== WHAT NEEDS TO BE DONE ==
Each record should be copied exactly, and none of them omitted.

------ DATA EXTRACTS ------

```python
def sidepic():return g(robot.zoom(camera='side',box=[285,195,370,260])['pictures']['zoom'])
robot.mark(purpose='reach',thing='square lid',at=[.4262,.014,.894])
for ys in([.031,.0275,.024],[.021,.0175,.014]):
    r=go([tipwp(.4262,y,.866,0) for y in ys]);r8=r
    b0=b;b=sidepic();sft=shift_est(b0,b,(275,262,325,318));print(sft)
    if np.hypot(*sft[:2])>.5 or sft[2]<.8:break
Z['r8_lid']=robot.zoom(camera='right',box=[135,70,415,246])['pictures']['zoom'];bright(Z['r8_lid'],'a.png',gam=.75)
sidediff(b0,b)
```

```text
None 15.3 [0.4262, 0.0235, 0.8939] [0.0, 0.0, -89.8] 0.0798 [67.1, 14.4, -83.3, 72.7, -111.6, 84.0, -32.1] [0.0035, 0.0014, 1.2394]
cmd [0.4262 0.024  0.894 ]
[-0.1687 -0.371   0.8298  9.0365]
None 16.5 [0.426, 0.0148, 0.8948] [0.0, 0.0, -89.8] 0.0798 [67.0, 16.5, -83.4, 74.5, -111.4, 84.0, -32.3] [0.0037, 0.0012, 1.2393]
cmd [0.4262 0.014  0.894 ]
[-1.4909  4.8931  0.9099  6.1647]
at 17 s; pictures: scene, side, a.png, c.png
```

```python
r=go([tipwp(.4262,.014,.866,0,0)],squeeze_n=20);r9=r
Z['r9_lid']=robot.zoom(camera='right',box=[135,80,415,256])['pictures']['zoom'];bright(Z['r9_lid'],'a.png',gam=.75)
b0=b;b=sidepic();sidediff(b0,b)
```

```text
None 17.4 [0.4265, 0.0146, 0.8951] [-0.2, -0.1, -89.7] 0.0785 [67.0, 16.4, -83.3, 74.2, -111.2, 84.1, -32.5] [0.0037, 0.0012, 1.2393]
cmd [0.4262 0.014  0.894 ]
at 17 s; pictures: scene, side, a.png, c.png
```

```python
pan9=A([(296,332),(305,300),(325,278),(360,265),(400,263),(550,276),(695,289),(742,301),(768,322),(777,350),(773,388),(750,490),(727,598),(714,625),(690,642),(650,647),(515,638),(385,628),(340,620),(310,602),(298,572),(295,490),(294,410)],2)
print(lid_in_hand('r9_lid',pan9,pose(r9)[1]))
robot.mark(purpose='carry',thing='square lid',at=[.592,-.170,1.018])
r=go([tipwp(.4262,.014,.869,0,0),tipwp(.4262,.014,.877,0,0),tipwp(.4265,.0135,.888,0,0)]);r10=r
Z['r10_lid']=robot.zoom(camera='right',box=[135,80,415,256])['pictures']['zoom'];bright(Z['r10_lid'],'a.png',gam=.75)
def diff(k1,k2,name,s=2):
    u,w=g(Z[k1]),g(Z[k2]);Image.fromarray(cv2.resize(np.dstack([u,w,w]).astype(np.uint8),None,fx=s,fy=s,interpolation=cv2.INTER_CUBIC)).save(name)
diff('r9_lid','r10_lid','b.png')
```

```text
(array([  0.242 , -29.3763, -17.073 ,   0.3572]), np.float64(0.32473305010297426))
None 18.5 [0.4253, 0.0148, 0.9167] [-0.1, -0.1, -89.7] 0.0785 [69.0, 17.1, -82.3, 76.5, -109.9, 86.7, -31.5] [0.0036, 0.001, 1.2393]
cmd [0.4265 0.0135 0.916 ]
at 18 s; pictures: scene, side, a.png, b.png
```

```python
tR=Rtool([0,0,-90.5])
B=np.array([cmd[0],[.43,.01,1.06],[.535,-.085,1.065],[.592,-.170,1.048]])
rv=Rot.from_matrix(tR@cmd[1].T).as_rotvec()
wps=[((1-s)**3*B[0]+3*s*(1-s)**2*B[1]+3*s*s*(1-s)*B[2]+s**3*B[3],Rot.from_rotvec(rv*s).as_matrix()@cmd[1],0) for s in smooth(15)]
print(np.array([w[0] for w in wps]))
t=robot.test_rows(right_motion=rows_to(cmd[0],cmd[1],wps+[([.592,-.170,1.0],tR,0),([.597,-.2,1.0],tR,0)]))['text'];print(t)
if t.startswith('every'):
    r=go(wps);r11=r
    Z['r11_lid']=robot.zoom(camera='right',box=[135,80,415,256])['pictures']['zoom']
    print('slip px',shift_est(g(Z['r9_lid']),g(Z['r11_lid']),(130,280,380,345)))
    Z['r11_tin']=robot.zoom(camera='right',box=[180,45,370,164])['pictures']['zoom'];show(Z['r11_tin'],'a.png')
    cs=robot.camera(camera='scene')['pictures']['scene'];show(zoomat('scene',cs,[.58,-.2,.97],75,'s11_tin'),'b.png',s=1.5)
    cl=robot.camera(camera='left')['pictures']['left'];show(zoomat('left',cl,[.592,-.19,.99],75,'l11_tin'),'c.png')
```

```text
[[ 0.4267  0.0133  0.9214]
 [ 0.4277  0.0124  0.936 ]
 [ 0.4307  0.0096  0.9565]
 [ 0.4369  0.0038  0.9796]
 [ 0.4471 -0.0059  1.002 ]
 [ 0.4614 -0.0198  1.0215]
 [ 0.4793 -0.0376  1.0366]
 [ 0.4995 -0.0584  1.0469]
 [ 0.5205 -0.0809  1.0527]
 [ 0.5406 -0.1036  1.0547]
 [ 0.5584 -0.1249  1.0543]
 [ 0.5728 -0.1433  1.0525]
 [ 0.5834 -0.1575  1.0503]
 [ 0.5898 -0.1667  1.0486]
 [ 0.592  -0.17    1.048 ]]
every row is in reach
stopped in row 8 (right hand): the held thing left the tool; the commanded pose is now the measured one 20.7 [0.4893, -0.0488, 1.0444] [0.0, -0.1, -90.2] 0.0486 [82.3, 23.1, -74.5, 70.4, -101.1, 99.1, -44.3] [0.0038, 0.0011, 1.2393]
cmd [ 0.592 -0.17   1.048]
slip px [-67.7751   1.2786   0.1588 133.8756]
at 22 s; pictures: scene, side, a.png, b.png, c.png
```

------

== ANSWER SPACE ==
```python
def sidepic():return g(robot.zoom(camera='side',box=[285,195,370,260])['pictures']['zoom'])
robot.mark(purpose='reach',thing='square lid',at=[.4262,.014,.894])
for ys in([.031,.0275,.024],[.021,.0175,.014]):
    r=go([tipwp(.4262,y,.866,0) for y in ys]);r8=r
    b0=b;b=sidepic();sft=shift_est(b0,b,(275,262,325,318));print(sft)
    if np.hypot(*sft[:2])>.5 or sft[2]<.8:break
Z['r8_lid']=robot.zoom(camera='right',box=[135,70,415,246])['pictures']['zoom'];bright(Z['r8_lid'],'a.png',gam=.75)
sidediff(b0,b)
```

```text
None 15.3 [0.4262, 0.0235, 0.8939] [0.0, 0.0, -89.8] 0.0798 [67.1, 14.4, -83.3, 72.7, -111.6, 84.0, -32.1] [0.0035, 0.0014, 1.2394]
cmd [0.4262 0.024  0.894 ]
[-0.1687 -0.371   0.8298  9.0365]
None 16.5 [0.426, 0.0148, 0.8948] [0.0, 0.0, -89.8] 0.0798 [67.0, 16.5, -83.4, 74.5, -111.4, 84.0, -32.3] [0.0037, 0.0012, 1.2393]
cmd [0.4262 0.014  0.894 ]
[-1.4909  4.8931  0.9099  6.1647]
at 17 s; pictures: scene, side, a.png, c.png
```

```python
r=go([tipwp(.4262,.014,.866,0,0)],squeeze_n=20);r9=r
Z['r9_lid']=robot.zoom(camera='right',box=[135,80,415,256])['pictures']['zoom'];bright(Z['r9_lid'],'a.png',gam=.75)
b0=b;b=sidepic();sidediff(b0,b)
```

```text
None 17.4 [0.4265, 0.0146, 0.8951] [-0.2, -0.1, -89.7] 0.0785 [67.0, 16.4, -83.3, 74.2, -111.2, 84.1, -32.5] [0.0037, 0.0012, 1.2393]
cmd [0.4262 0.014  0.894 ]
at 17 s; pictures: scene, side, a.png, c.png
```

```python
pan9=A([(296,332),(305,300),(325,278),(360,265),(400,263),(550,276),(695,289),(742,301),(768,322),(777,350),(773,388),(750,490),(727,598),(714,625),(690,642),(650,647),(515,638),(385,628),(340,620),(310,602),(298,572),(295,490),(294,410)],2)
print(lid_in_hand('r9_lid',pan9,pose(r9)[1]))
robot.mark(purpose='carry',thing='square lid',at=[.592,-.170,1.018])
r=go([tipwp(.4262,.014,.869,0,0),tipwp(.4262,.014,.877,0,0),tipwp(.4265,.0135,.888,0,0)]);r10=r
Z['r10_lid']=robot.zoom(camera='right',box=[135,80,415,256])['pictures']['zoom'];bright(Z['r10_lid'],'a.png',gam=.75)
def diff(k1,k2,name,s=2):
    u,w=g(Z[k1]),g(Z[k2]);Image.fromarray(cv2.resize(np.dstack([u,w,w]).astype(np.uint8),None,fx=s,fy=s,interpolation=cv2.INTER_CUBIC)).save(name)
diff('r9_lid','r10_lid','b.png')
```

```text
(array([  0.242 , -29.3763, -17.073 ,   0.3572]), np.float64(0.32473305010297426))
None 18.5 [0.4253, 0.0148, 0.9167] [-0.1, -0.1, -89.7] 0.0785 [69.0, 17.1, -82.3, 76.5, -109.9, 86.7, -31.5] [0.0036, 0.001, 1.2393]
cmd [0.4265 0.0135 0.916 ]
at 18 s; pictures: scene, side, a.png, b.png
```

```python
tR=Rtool([0,0,-90.5])
B=np.array([cmd[0],[.43,.01,1.06],[.535,-.085,1.065],[.592,-.170,1.048]])
rv=Rot.from_matrix(tR@cmd[1].T).as_rotvec()
wps=[((1-s)**3*B[0]+3*s*(1-s)**2*B[1]+3*s*s*(1-s)*B[2]+s**3*B[3],Rot.from_rotvec(rv*s).as_matrix()@cmd[1],0) for s in smooth(15)]
print(np.array([w[0] for w in wps]))
t=robot.test_rows(right_motion=rows_to(cmd[0],cmd[1],wps+[([.592,-.170,1.0],tR,0),([.597,-.2,1.0],tR,0)]))['text'];print(t)
if t.startswith('every'):
    r=go(wps);r11=r
    Z['r11_lid']=robot.zoom(camera='right',box=[135,80,415,256])['pictures']['zoom']
    print('slip px',shift_est(g(Z['r9_lid']),g(Z['r11_lid']),(130,280,380,345)))
    Z['r11_tin']=robot.zoom(camera='right',box=[180,45,370,164])['pictures']['zoom'];show(Z['r11_tin'],'a.png')
    cs=robot.camera(camera='scene')['pictures']['scene'];show(zoomat('scene',cs,[.58,-.2,.97],75,'s11_tin'),'b.png',s=1.5)
    cl=robot.camera(camera='left')['pictures']['left'];show(zoomat('left',cl,[.592,-.19,.99],75,'l11_tin'),'c.png')
```

```text
[[ 0.4267  0.0133  0.9214]
 [ 0.4277  0.0124  0.936 ]
 [ 0.4307  0.0096  0.9565]
 [ 0.4369  0.0038  0.9796]
 [ 0.4471 -0.0059  1.002 ]
 [ 0.4614 -0.0198  1.0215]
 [ 0.4793 -0.0376  1.0366]
 [ 0.4995 -0.0584  1.0469]
 [ 0.5205 -0.0809  1.0527]
 [ 0.5406 -0.1036  1.0547]
 [ 0.5584 -0.1249  1.0543]
 [ 0.5728 -0.1433  1.0525]
 [ 0.5834 -0.1575  1.0503]
 [ 0.5898 -0.1667  1.0486]
 [ 0.592  -0.17    1.048 ]]
every row is in reach
stopped in row 8 (right hand): the held thing left the tool; the commanded pose is now the measured one 20.7 [0.4893, -0.0488, 1.0444] [0.0, -0.1, -90.2] 0.0486 [82.3, 23.1, -74.5, 70.4, -101.1, 99.1, -44.3] [0.0038, 0.0011, 1.2393]
cmd [ 0.592 -0.17   1.048]
slip px [-67.7751   1.2786   0.1588 133.8756]
at 22 s; pictures: scene, side, a.png, b.png, c.png
```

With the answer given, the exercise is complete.